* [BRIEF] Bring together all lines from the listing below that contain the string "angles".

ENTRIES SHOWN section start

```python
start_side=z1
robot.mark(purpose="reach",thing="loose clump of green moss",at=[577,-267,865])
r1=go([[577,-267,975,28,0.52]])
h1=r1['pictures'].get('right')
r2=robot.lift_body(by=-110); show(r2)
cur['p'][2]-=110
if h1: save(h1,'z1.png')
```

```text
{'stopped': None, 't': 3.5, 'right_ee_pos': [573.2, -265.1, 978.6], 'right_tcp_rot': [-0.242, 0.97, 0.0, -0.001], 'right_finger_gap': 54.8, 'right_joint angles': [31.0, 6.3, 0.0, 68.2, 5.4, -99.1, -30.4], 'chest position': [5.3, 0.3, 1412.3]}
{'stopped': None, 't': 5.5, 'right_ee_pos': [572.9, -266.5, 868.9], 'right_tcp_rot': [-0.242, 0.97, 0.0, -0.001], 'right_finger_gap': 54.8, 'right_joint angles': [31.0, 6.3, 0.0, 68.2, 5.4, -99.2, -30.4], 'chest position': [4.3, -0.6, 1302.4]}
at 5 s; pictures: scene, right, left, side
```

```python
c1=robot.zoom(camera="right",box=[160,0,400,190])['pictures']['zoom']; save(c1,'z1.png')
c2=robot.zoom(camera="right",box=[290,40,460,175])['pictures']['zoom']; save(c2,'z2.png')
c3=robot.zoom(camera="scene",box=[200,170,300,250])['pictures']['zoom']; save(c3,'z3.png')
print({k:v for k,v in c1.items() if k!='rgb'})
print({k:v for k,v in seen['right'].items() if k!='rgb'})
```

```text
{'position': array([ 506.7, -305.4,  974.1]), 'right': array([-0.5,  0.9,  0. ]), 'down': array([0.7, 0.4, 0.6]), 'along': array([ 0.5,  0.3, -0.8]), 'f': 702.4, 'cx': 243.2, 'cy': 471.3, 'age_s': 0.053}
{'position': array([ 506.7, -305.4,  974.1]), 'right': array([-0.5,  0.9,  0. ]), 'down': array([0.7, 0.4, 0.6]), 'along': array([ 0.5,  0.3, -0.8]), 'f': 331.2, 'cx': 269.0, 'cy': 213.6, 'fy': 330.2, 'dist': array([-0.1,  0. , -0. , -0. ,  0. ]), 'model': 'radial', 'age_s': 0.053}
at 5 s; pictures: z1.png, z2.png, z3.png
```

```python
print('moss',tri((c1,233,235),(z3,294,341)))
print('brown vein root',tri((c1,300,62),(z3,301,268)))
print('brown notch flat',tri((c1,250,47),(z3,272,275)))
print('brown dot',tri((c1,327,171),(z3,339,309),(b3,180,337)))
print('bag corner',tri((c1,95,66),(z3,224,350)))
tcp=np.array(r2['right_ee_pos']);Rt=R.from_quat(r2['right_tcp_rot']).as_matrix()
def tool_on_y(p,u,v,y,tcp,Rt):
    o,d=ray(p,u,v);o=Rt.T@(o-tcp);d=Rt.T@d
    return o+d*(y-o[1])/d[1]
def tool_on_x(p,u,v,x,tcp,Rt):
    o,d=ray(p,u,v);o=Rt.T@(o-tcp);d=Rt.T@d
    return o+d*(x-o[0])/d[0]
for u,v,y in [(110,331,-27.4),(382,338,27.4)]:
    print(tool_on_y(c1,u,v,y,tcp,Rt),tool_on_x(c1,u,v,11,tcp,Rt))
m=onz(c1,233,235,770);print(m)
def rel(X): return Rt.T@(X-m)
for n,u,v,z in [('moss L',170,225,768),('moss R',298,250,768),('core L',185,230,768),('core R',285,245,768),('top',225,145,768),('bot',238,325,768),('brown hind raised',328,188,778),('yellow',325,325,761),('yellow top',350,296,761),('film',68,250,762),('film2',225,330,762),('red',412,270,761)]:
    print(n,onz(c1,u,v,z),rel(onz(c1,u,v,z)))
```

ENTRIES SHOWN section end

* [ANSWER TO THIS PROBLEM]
{'stopped': None, 't': 3.5, 'right_ee_pos': [573.2, -265.1, 978.6], 'right_tcp_rot': [-0.242, 0.97, 0.0, -0.001], 'right_finger_gap': 54.8, 'right_joint angles': [31.0, 6.3, 0.0, 68.2, 5.4, -99.1, -30.4], 'chest position': [5.3, 0.3, 1412.3]}
{'stopped': None, 't': 5.5, 'right_ee_pos': [572.9, -266.5, 868.9], 'right_tcp_rot': [-0.242, 0.97, 0.0, -0.001], 'right_finger_gap': 54.8, 'right_joint angles': [31.0, 6.3, 0.0, 68.2, 5.4, -99.2, -30.4], 'chest position': [4.3, -0.6, 1302.4]}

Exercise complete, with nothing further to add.